Liu Qingyu, Yu Junjie, Cai Yanning, Zhang Guishan, Dai Xianhua
School of Electronics and Information Technology, Sun Yat-Sen University, Guangzhou, China.
Macquarie Business School, Macquarie University, Sydney, NSW, Australia.
Front Genet. 2022 Feb 22;13:832244. doi: 10.3389/fgene.2022.832244. eCollection 2022.

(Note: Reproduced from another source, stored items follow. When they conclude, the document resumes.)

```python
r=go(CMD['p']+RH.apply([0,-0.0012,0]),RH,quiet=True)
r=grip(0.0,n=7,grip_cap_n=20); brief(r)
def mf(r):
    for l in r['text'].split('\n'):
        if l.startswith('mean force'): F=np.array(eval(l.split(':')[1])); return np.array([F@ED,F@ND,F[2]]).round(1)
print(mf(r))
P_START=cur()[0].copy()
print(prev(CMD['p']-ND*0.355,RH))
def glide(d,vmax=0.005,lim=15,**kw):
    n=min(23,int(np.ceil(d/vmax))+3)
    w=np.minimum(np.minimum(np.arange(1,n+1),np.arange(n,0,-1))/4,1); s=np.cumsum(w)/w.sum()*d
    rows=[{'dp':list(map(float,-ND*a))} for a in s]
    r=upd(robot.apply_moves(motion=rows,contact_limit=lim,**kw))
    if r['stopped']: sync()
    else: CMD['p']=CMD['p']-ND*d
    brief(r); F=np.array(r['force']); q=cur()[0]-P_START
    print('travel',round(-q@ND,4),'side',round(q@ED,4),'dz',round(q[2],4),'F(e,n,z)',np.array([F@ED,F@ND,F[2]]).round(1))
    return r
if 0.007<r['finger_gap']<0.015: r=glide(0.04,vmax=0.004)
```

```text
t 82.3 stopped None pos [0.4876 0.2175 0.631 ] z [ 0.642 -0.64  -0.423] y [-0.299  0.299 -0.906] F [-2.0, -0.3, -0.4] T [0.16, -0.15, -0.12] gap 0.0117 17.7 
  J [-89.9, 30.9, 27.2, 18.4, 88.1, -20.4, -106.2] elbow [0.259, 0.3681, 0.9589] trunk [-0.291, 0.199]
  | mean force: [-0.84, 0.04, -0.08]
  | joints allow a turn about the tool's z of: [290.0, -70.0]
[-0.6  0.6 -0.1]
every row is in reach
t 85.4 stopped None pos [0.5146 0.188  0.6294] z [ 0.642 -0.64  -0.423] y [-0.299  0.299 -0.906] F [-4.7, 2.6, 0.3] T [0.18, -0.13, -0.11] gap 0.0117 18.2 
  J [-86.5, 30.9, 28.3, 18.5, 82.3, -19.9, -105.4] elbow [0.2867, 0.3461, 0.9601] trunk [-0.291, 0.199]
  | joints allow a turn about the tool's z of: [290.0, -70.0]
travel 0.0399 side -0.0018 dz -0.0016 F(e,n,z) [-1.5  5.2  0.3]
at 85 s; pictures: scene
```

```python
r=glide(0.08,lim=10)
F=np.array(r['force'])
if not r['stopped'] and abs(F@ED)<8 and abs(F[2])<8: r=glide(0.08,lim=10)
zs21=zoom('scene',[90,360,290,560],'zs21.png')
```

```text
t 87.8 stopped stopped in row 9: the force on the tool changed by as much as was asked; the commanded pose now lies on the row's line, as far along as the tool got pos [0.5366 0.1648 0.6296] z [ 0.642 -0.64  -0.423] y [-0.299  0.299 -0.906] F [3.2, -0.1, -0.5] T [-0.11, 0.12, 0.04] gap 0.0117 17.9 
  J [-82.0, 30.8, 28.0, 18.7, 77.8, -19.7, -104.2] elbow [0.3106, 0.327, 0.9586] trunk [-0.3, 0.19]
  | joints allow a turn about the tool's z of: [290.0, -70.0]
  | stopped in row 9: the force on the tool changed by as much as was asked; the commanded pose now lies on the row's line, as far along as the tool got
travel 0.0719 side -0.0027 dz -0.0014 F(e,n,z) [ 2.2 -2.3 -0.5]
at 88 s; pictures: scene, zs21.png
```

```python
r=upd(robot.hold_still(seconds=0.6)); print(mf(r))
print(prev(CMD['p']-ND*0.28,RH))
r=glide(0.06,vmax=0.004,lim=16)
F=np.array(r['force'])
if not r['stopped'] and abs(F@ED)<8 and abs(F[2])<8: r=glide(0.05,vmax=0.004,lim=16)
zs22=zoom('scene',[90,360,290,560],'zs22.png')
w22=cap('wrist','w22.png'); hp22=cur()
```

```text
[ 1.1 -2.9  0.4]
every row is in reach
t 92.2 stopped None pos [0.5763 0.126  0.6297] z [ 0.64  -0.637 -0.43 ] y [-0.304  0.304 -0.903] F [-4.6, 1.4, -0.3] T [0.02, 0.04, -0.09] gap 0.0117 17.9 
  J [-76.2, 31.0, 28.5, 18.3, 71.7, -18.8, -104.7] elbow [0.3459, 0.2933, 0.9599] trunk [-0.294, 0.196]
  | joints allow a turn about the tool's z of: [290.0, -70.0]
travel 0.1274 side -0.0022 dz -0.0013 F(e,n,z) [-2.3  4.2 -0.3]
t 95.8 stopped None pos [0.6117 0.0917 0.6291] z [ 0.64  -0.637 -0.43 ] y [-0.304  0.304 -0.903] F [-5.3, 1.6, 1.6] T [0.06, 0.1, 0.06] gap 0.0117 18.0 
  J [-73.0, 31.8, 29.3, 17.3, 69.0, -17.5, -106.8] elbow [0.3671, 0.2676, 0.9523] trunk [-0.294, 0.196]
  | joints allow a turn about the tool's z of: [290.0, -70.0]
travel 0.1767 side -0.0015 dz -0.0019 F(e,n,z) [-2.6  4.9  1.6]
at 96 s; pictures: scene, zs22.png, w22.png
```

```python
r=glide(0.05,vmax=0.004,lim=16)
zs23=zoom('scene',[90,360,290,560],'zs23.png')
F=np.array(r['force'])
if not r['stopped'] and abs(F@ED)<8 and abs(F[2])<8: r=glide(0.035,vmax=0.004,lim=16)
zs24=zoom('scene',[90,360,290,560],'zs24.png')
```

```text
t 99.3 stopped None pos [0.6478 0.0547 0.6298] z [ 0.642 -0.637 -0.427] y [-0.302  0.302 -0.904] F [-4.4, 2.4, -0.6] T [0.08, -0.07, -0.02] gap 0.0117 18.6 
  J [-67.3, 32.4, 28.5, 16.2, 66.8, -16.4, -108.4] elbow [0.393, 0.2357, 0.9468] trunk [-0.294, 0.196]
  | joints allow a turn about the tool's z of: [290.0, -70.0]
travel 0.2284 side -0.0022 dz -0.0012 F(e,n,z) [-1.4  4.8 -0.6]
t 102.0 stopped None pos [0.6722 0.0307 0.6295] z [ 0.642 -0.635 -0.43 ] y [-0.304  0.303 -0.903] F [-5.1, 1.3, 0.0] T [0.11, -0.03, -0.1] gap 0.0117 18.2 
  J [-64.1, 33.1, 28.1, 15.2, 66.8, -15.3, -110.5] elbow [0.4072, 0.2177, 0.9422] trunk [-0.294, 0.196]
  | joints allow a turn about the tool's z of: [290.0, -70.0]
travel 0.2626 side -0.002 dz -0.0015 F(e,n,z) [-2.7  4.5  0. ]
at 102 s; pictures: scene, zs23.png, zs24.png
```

Emerging evidence indicates that circRNA can regulate various diseases. However, the mechanisms of circRNA in these diseases have not been fully understood. Therefore, detecting potential circRNA-disease associations has far-reaching significance for pathological development and treatment of these diseases. In recent years, deep learning models are used in association analysis of circRNA-disease, but a lack of circRNA-disease association data limits further improvement. Therefore, there is an urgent need to mine more semantic information from data. In this paper, we propose a novel method called Semantic Association Analysis by Embedding and Deep learning (SAAED), which consists of two parts, a neural network embedding model called Entity Relation Network (ERN) and a Pseudo-Siamese network (PSN) for analysis. ERN can fuse multiple sources of data and express the information with low-dimensional embedding vectors. PSN can extract the feature between circRNA and disease for the association analysis. CircRNA-disease, circRNA-miRNA, disease-gene, disease-miRNA, disease-lncRNA, and disease-drug association information are used in this paper. More association data can be introduced for analysis without restriction. Based on the CircR2Disease benchmark dataset for evaluation, a fivefold cross-validation experiment showed an AUC of 98.92%, an accuracy of 95.39%, and a sensitivity of 93.06%. Compared with other state-of-the-art models, SAAED achieves the best overall performance. SAAED can expand the expression of the biological related information and is an efficient method for predicting potential circRNA-disease association.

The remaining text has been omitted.